If the potential for a bigger trade is there, both sides will be invited to increase it. They have 20 seconds to decide how much larger a trade they would like, up to the maximum entered with the order. To prevent information leaks, neither side will know what the other entered for a higher trade, and Luminex will execute it based on the highest common number of shares each party has offered.
The trade will be priced using a weighted average midpoint calculation based on the time it takes to determine the total size. If there’s no agreement to size up, Luminex will execute a trade for the highest common number of auto-executable shares, using weighted average NBBO pricing.
For some observers and potential rivals, doubts about Luminex persist.
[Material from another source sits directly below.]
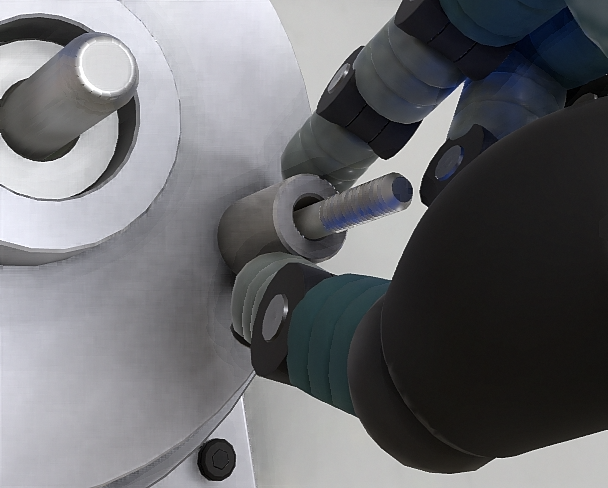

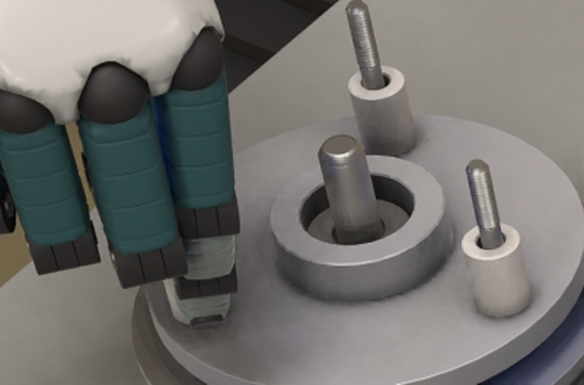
Low transaction costs for its users wouldn’t translate into best execution, according to a trader at a U.S. dark pool. “To get best execution you need liquidity and a rich enough membership so you’ve got the other side of the trade,” he says. “I don’t see how there’s enough new liquidity being added into the system. It seems to me it’s being further fragmented.”
“I don’t think we need another dark pool,” he says. “A lot of the trade flow within the dark pool will be subtracted from exchanges, which is not good for price discovery in the broader market.”
But Rosenblatt’s Schack, who points out that the market is already fragmented, doesn’t think one more venue will make things materially worse. “No one will be forced to execute there if they don’t want to,” he adds. If Luminex succeeds in the U.S. equity market, Schack says, it stands to reason that its founders would want to expand by offering a similar service in other parts of the world and in other asset classes.
Narang believes the current regulatory environment favors the expansion of dark pools. For example, the prohibition of spoofing under the Dodd-Frank Wall Street Reform and Consumer Protection Act creates an incentive to use them, he says. “If you have a large trade to do, the bluffing ban makes it impossible to shield your intentions to mitigate market impact.” In the past, to get better price execution, traders could issue bluffing orders to disguise the block trade they intended to make. “Banning bluffing is extremely stupid,” Narang says. “It basically means you have to show your cards.”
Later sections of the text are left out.